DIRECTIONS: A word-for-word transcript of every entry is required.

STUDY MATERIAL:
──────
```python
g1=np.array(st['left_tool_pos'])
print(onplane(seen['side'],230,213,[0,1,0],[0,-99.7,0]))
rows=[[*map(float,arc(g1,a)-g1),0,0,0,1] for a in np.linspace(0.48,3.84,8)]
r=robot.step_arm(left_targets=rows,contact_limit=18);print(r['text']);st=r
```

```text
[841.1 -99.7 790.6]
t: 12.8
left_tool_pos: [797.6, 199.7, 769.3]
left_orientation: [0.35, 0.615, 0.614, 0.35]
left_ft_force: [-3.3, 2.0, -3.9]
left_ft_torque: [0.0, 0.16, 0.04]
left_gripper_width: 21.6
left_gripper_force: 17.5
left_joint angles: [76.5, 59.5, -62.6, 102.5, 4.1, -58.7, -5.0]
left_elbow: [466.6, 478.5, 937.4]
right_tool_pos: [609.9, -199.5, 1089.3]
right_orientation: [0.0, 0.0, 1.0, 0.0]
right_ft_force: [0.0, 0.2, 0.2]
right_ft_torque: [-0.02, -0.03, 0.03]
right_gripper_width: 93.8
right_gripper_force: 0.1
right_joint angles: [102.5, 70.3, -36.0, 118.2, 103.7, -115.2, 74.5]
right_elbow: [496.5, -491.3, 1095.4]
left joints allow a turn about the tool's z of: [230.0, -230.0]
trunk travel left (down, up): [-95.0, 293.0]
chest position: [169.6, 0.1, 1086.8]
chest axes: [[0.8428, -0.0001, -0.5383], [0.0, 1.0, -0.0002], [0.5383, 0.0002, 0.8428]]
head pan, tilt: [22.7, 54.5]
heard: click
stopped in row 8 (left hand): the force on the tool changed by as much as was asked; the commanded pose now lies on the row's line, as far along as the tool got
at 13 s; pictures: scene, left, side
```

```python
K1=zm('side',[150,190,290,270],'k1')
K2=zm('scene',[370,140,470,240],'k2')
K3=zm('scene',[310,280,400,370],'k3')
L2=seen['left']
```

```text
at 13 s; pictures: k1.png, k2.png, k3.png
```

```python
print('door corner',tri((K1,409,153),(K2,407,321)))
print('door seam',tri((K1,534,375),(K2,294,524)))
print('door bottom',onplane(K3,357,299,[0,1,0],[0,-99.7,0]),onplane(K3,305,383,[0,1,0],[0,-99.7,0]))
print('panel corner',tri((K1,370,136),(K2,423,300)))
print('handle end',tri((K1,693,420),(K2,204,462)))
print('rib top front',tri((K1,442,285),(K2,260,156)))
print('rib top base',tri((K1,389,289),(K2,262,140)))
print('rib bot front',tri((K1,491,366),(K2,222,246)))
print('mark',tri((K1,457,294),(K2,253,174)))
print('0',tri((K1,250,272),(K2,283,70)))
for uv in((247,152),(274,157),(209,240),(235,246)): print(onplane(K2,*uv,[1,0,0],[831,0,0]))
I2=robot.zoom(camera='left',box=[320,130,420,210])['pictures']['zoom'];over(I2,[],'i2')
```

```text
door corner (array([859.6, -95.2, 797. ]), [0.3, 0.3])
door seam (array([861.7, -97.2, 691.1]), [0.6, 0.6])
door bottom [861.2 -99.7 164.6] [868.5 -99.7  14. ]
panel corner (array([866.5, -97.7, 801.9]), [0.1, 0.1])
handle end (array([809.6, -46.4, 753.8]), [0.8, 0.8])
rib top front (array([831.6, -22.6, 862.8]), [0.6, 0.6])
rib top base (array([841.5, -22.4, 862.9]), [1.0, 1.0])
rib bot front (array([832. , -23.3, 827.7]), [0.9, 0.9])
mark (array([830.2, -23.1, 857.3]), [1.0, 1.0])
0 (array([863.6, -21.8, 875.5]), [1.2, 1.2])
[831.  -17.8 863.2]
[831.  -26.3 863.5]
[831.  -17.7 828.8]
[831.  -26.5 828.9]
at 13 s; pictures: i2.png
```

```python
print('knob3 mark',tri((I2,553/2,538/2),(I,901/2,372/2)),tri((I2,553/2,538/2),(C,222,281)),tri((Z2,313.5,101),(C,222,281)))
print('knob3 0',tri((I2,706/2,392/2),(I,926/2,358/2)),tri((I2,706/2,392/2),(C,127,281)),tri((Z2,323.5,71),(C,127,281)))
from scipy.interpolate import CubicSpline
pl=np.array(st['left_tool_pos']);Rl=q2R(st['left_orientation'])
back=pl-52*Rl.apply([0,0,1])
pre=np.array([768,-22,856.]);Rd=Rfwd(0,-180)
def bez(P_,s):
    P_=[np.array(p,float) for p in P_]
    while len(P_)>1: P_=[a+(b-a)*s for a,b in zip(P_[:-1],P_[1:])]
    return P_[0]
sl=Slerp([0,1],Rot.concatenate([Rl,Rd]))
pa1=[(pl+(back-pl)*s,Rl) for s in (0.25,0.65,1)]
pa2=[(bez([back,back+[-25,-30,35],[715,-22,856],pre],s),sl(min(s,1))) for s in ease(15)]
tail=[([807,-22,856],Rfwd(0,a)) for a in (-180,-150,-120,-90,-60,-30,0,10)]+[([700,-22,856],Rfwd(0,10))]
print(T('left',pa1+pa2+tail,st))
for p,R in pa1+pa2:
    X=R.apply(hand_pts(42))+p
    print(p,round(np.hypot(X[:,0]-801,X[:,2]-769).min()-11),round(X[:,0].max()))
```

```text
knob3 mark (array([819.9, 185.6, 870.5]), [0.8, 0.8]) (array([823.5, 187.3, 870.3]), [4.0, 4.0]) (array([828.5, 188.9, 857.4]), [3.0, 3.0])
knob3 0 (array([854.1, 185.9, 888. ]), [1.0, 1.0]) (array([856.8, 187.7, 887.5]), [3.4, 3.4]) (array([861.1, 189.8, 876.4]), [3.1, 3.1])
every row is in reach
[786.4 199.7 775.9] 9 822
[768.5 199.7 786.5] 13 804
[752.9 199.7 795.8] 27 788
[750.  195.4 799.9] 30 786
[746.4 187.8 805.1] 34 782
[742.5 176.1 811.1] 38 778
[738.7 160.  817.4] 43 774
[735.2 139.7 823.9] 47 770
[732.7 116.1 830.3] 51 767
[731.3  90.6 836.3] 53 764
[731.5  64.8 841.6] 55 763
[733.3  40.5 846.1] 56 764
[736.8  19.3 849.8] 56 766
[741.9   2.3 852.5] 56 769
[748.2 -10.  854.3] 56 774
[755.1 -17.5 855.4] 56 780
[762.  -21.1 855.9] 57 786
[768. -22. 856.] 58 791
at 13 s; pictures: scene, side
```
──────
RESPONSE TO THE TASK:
```python
g1=np.array(st['left_tool_pos'])
print(onplane(seen['side'],230,213,[0,1,0],[0,-99.7,0]))
rows=[[*map(float,arc(g1,a)-g1),0,0,0,1] for a in np.linspace(0.48,3.84,8)]
r=robot.step_arm(left_targets=rows,contact_limit=18);print(r['text']);st=r
```

```text
[841.1 -99.7 790.6]
t: 12.8
left_tool_pos: [797.6, 199.7, 769.3]
left_orientation: [0.35, 0.615, 0.614, 0.35]
left_ft_force: [-3.3, 2.0, -3.9]
left_ft_torque: [0.0, 0.16, 0.04]
left_gripper_width: 21.6
left_gripper_force: 17.5
left_joint angles: [76.5, 59.5, -62.6, 102.5, 4.1, -58.7, -5.0]
left_elbow: [466.6, 478.5, 937.4]
right_tool_pos: [609.9, -199.5, 1089.3]
right_orientation: [0.0, 0.0, 1.0, 0.0]
right_ft_force: [0.0, 0.2, 0.2]
right_ft_torque: [-0.02, -0.03, 0.03]
right_gripper_width: 93.8
right_gripper_force: 0.1
right_joint angles: [102.5, 70.3, -36.0, 118.2, 103.7, -115.2, 74.5]
right_elbow: [496.5, -491.3, 1095.4]
left joints allow a turn about the tool's z of: [230.0, -230.0]
trunk travel left (down, up): [-95.0, 293.0]
chest position: [169.6, 0.1, 1086.8]
chest axes: [[0.8428, -0.0001, -0.5383], [0.0, 1.0, -0.0002], [0.5383, 0.0002, 0.8428]]
head pan, tilt: [22.7, 54.5]
heard: click
stopped in row 8 (left hand): the force on the tool changed by as much as was asked; the commanded pose now lies on the row's line, as far along as the tool got
at 13 s; pictures: scene, left, side
```

```python
K1=zm('side',[150,190,290,270],'k1')
K2=zm('scene',[370,140,470,240],'k2')
K3=zm('scene',[310,280,400,370],'k3')
L2=seen['left']
```

```text
at 13 s; pictures: k1.png, k2.png, k3.png
```

```python
print('door corner',tri((K1,409,153),(K2,407,321)))
print('door seam',tri((K1,534,375),(K2,294,524)))
print('door bottom',onplane(K3,357,299,[0,1,0],[0,-99.7,0]),onplane(K3,305,383,[0,1,0],[0,-99.7,0]))
print('panel corner',tri((K1,370,136),(K2,423,300)))
print('handle end',tri((K1,693,420),(K2,204,462)))
print('rib top front',tri((K1,442,285),(K2,260,156)))
print('rib top base',tri((K1,389,289),(K2,262,140)))
print('rib bot front',tri((K1,491,366),(K2,222,246)))
print('mark',tri((K1,457,294),(K2,253,174)))
print('0',tri((K1,250,272),(K2,283,70)))
for uv in((247,152),(274,157),(209,240),(235,246)): print(onplane(K2,*uv,[1,0,0],[831,0,0]))
I2=robot.zoom(camera='left',box=[320,130,420,210])['pictures']['zoom'];over(I2,[],'i2')
```

```text
door corner (array([859.6, -95.2, 797. ]), [0.3, 0.3])
door seam (array([861.7, -97.2, 691.1]), [0.6, 0.6])
door bottom [861.2 -99.7 164.6] [868.5 -99.7  14. ]
panel corner (array([866.5, -97.7, 801.9]), [0.1, 0.1])
handle end (array([809.6, -46.4, 753.8]), [0.8, 0.8])
rib top front (array([831.6, -22.6, 862.8]), [0.6, 0.6])
rib top base (array([841.5, -22.4, 862.9]), [1.0, 1.0])
rib bot front (array([832. , -23.3, 827.7]), [0.9, 0.9])
mark (array([830.2, -23.1, 857.3]), [1.0, 1.0])
0 (array([863.6, -21.8, 875.5]), [1.2, 1.2])
[831.  -17.8 863.2]
[831.  -26.3 863.5]
[831.  -17.7 828.8]
[831.  -26.5 828.9]
at 13 s; pictures: i2.png
```

```python
print('knob3 mark',tri((I2,553/2,538/2),(I,901/2,372/2)),tri((I2,553/2,538/2),(C,222,281)),tri((Z2,313.5,101),(C,222,281)))
print('knob3 0',tri((I2,706/2,392/2),(I,926/2,358/2)),tri((I2,706/2,392/2),(C,127,281)),tri((Z2,323.5,71),(C,127,281)))
from scipy.interpolate import CubicSpline
pl=np.array(st['left_tool_pos']);Rl=q2R(st['left_orientation'])
back=pl-52*Rl.apply([0,0,1])
pre=np.array([768,-22,856.]);Rd=Rfwd(0,-180)
def bez(P_,s):
    P_=[np.array(p,float) for p in P_]
    while len(P_)>1: P_=[a+(b-a)*s for a,b in zip(P_[:-1],P_[1:])]
    return P_[0]
sl=Slerp([0,1],Rot.concatenate([Rl,Rd]))
pa1=[(pl+(back-pl)*s,Rl) for s in (0.25,0.65,1)]
pa2=[(bez([back,back+[-25,-30,35],[715,-22,856],pre],s),sl(min(s,1))) for s in ease(15)]
tail=[([807,-22,856],Rfwd(0,a)) for a in (-180,-150,-120,-90,-60,-30,0,10)]+[([700,-22,856],Rfwd(0,10))]
print(T('left',pa1+pa2+tail,st))
for p,R in pa1+pa2:
    X=R.apply(hand_pts(42))+p
    print(p,round(np.hypot(X[:,0]-801,X[:,2]-769).min()-11),round(X[:,0].max()))
```

```text
knob3 mark (array([819.9, 185.6, 870.5]), [0.8, 0.8]) (array([823.5, 187.3, 870.3]), [4.0, 4.0]) (array([828.5, 188.9, 857.4]), [3.0, 3.0])
knob3 0 (array([854.1, 185.9, 888. ]), [1.0, 1.0]) (array([856.8, 187.7, 887.5]), [3.4, 3.4]) (array([861.1, 189.8, 876.4]), [3.1, 3.1])
every row is in reach
[786.4 199.7 775.9] 9 822
[768.5 199.7 786.5] 13 804
[752.9 199.7 795.8] 27 788
[750.  195.4 799.9] 30 786
[746.4 187.8 805.1] 34 782
[742.5 176.1 811.1] 38 778
[738.7 160.  817.4] 43 774
[735.2 139.7 823.9] 47 770
[732.7 116.1 830.3] 51 767
[731.3  90.6 836.3] 53 764
[731.5  64.8 841.6] 55 763
[733.3  40.5 846.1] 56 764
[736.8  19.3 849.8] 56 766
[741.9   2.3 852.5] 56 769
[748.2 -10.  854.3] 56 774
[755.1 -17.5 855.4] 56 780
[762.  -21.1 855.9] 57 786
[768. -22. 856.] 58 791
at 13 s; pictures: scene, side
```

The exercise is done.